А вообще-то все нормальные — то есть живые — люди внешне вполне забавны, иногда нелепы. Шмыгают носом, шевелят губами. Волос вихром. (Мысль в духе Честертона.)

— Ты еще прочтешь у Валери про этого интересного господина Тэста, говорил мне Иван. — Конечно, он утверждает, что писать ничего не надо, да и читать, кажется, не надо.

— А что надо?

— А надо все помнить. Причем не только "на сегодня", но и "на завтра". То есть надо помнить вперед: отбирать и запоминать то, что сегодня кажется ненужным, но когда-нибудь потом окажется самым важным. А я, кстати, даже не помню, как мы с тобой познакомились. Где это было, в институте?

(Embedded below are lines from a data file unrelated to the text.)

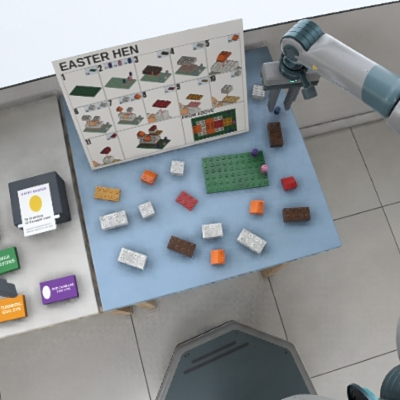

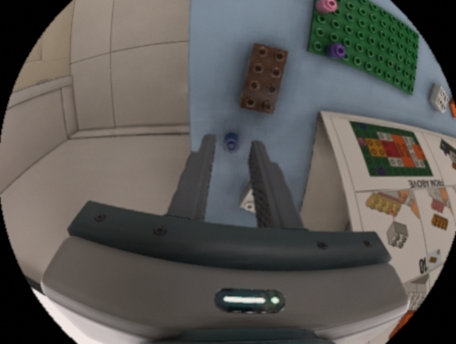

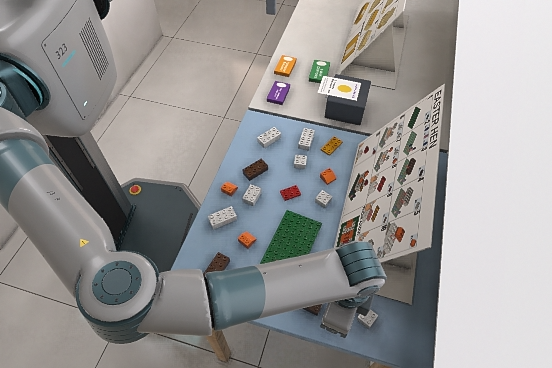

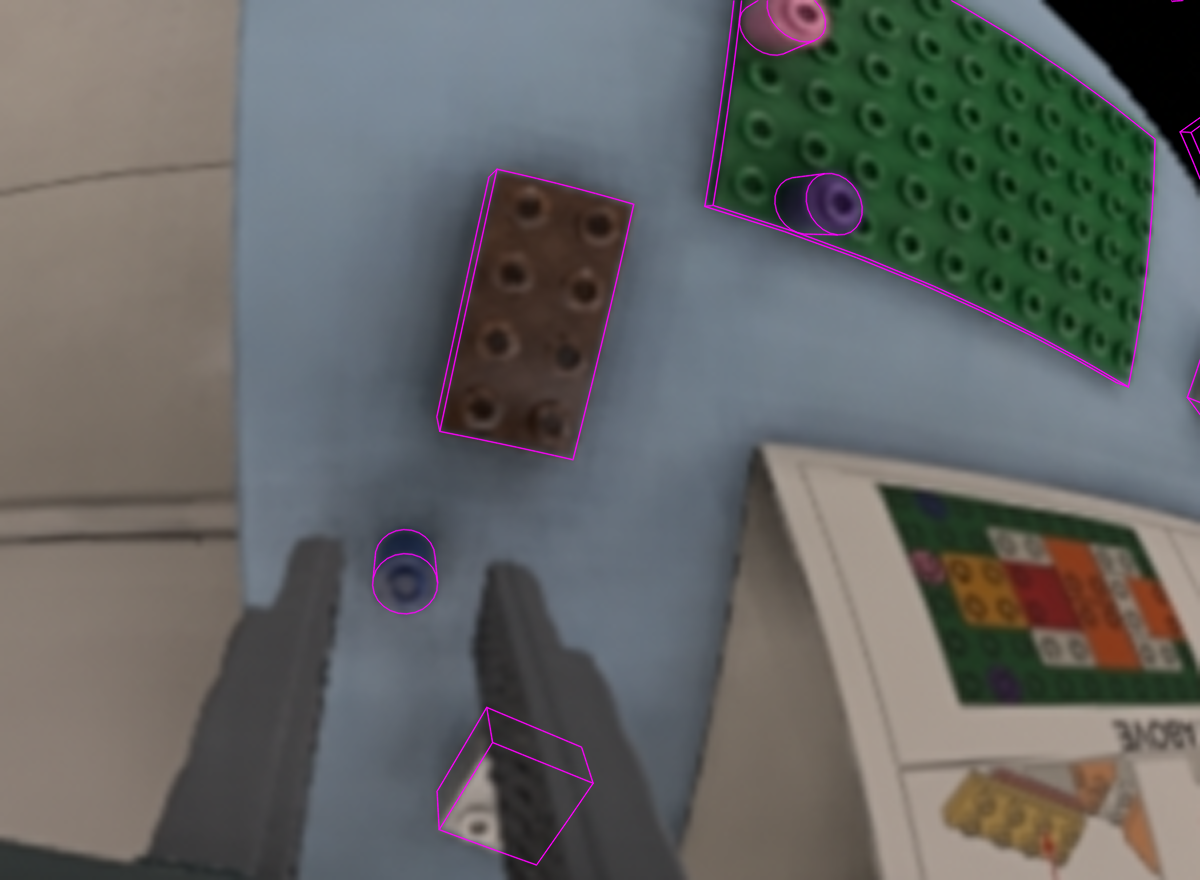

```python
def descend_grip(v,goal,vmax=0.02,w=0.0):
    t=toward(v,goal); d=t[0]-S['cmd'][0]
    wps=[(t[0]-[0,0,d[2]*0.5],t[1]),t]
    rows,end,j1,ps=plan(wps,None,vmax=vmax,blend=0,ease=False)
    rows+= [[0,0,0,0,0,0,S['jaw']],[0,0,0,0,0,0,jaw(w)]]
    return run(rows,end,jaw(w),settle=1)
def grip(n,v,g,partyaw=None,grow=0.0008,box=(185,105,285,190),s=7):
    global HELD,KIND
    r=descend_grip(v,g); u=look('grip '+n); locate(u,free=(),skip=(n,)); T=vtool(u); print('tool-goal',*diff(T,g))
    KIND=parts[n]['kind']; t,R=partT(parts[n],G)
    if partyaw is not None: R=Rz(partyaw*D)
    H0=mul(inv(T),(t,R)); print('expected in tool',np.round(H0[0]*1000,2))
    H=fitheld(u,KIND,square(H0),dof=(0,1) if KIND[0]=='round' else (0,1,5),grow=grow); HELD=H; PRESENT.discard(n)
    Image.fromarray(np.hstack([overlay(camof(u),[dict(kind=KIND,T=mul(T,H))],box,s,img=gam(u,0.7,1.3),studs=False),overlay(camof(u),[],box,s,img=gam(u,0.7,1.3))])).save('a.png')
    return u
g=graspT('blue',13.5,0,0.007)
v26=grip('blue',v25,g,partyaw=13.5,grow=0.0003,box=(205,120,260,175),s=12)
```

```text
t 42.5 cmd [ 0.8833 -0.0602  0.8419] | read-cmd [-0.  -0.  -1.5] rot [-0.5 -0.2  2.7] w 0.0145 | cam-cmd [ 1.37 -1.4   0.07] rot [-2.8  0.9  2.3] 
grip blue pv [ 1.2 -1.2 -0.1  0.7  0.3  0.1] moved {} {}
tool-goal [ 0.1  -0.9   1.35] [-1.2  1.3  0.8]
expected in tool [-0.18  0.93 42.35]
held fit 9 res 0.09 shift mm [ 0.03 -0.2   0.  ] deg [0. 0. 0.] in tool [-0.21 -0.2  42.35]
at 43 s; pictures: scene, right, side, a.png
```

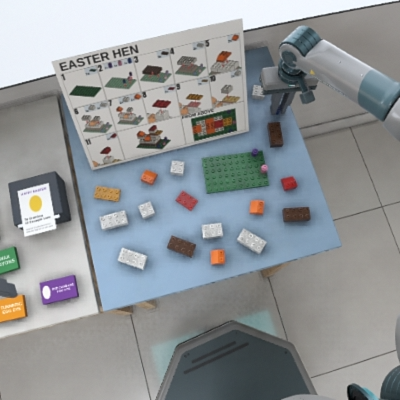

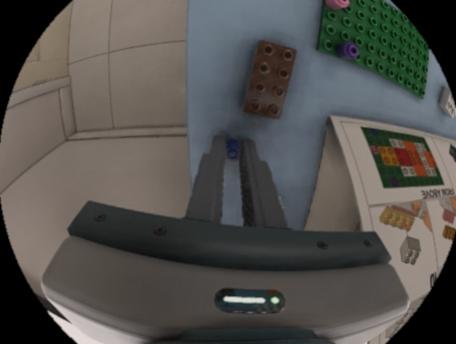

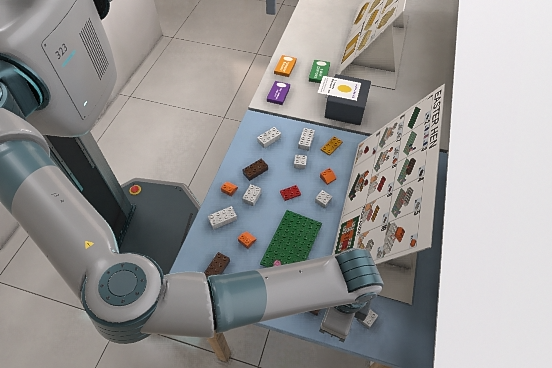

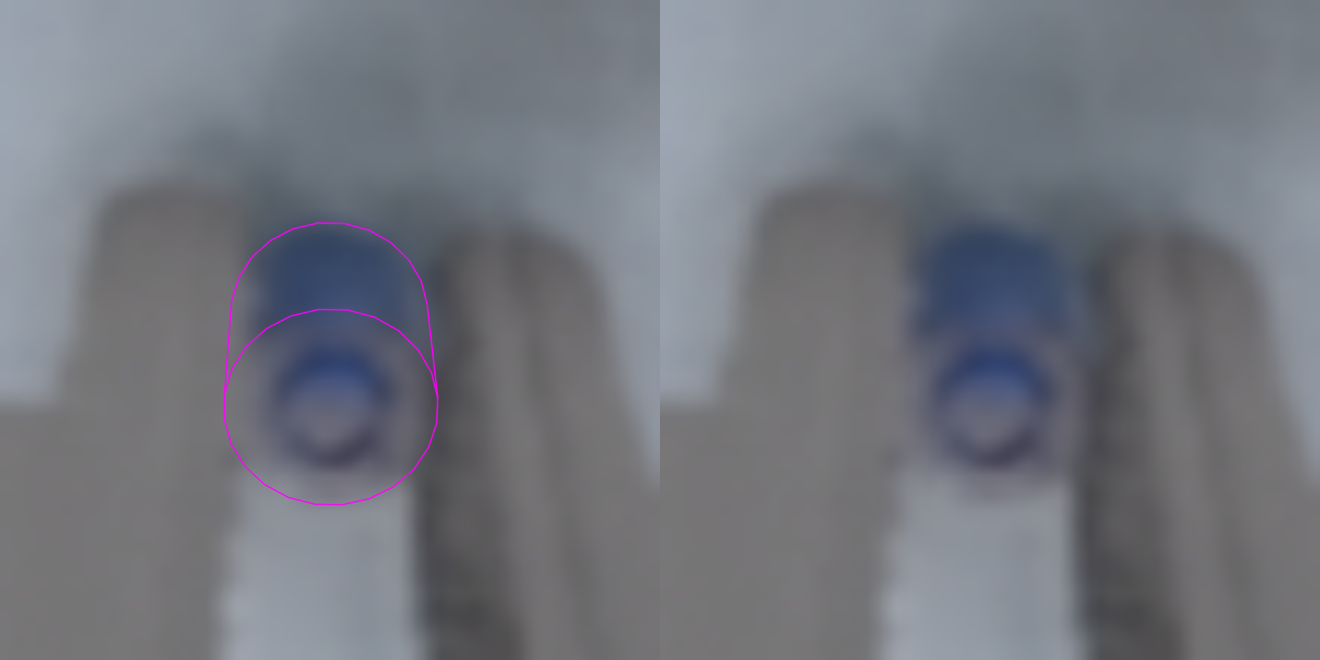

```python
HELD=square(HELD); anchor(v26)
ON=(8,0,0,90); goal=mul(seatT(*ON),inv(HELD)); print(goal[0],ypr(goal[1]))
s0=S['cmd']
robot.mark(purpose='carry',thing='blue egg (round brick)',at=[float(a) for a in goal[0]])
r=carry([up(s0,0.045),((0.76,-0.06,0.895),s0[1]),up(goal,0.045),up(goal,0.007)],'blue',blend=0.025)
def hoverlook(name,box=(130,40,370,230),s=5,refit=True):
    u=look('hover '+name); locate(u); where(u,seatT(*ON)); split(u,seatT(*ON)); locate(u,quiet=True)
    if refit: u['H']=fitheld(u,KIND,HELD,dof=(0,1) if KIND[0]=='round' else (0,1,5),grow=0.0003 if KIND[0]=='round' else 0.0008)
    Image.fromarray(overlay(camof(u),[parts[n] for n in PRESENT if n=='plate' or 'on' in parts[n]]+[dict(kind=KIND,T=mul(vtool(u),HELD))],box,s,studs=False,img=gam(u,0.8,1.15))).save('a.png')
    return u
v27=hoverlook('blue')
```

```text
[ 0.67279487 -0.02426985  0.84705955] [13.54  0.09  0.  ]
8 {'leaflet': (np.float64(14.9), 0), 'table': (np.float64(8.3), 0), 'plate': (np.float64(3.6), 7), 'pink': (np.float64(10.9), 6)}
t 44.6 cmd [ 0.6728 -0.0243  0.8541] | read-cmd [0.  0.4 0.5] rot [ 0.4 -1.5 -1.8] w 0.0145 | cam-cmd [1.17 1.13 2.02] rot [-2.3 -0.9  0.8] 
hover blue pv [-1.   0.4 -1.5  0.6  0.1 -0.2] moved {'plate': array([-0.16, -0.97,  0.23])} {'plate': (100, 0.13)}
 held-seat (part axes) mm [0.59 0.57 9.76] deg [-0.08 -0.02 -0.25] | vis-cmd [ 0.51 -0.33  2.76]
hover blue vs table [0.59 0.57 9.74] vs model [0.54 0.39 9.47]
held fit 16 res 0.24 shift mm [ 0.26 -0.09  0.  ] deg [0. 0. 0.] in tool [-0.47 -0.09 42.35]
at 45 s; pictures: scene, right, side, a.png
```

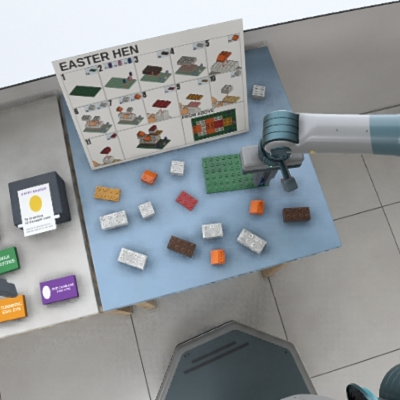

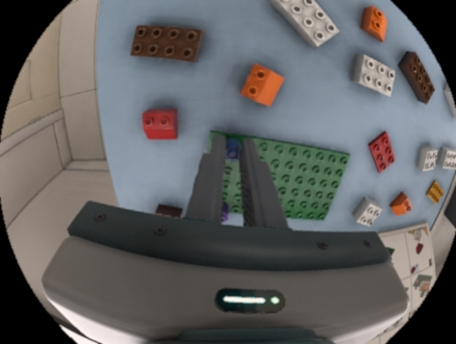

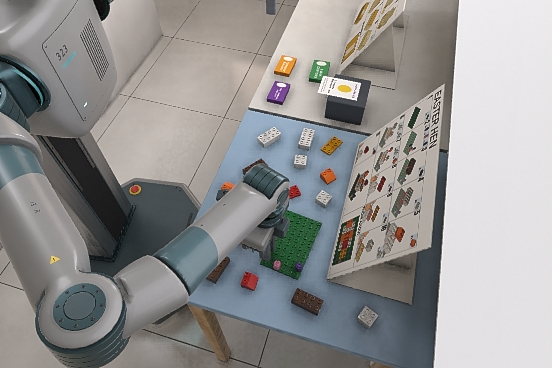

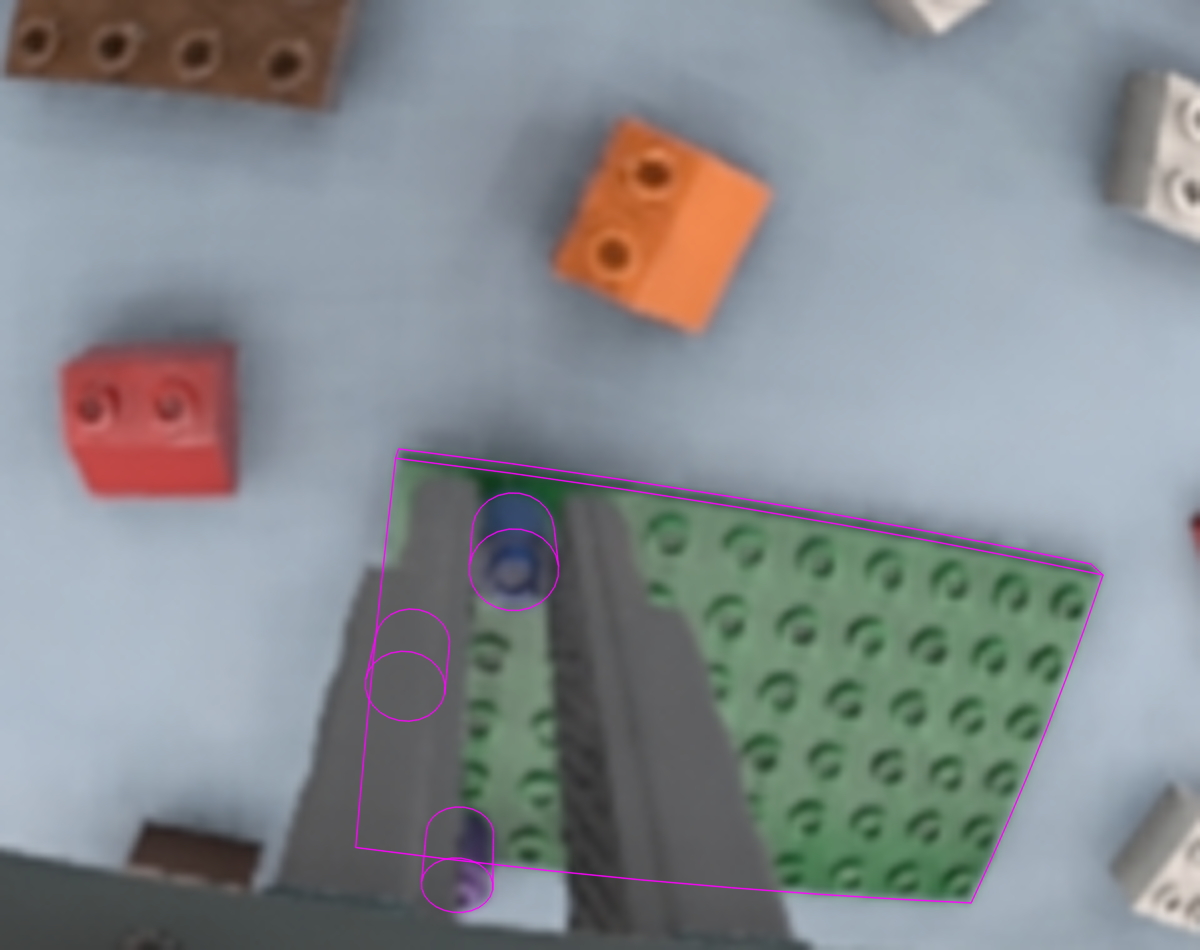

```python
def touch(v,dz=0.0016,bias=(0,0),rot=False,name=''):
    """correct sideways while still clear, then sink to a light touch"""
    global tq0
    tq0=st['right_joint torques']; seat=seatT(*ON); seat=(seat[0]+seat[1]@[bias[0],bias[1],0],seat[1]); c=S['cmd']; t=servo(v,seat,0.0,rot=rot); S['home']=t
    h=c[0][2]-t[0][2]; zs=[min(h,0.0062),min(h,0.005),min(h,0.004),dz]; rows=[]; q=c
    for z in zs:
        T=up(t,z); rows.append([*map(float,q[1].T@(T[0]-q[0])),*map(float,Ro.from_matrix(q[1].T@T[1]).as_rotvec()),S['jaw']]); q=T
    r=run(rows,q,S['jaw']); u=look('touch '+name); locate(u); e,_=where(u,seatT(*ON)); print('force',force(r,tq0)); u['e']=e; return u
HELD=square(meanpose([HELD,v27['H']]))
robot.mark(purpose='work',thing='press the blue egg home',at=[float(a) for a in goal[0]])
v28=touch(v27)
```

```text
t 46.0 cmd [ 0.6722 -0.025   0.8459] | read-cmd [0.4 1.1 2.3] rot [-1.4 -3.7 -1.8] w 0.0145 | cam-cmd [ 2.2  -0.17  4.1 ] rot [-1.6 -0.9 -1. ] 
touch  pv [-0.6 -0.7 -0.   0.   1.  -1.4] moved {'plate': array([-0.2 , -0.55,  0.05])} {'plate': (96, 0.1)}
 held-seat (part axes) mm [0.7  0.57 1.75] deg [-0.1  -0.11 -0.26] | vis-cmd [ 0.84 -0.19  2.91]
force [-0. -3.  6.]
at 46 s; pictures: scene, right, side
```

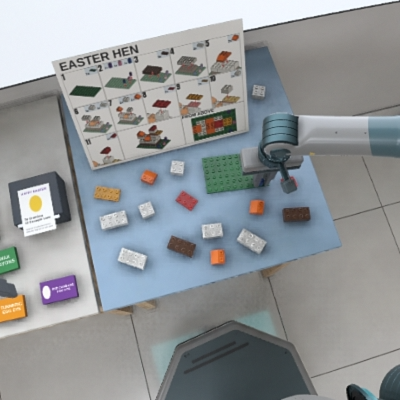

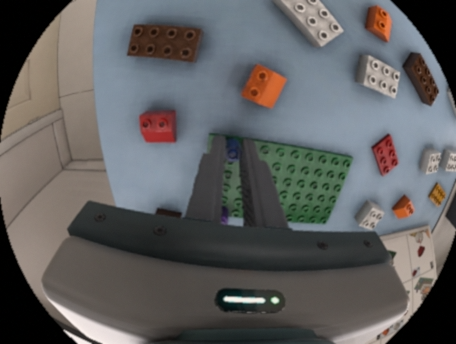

— Нет, в институте я тебя в первый раз увидел, издали. А потом, уже в другой день, я стоял в читальном зале, сдавал книги. Подошел Казик, мы пошли вместе. Уже на улице он небрежно и как бы невзначай спросил: не хочу ли я зайти с ним к одному интересному человеку? Слово «интересному» он так растянул, немного иронически, как будто не ручается за это определение. Не берет ответственности. "Художник-абстракционист, — пояснил он. — Тарон — это имя, а не фамилия. Сложный человек, но тебе, думаю, будет полезно с ним столкнуться… сразиться".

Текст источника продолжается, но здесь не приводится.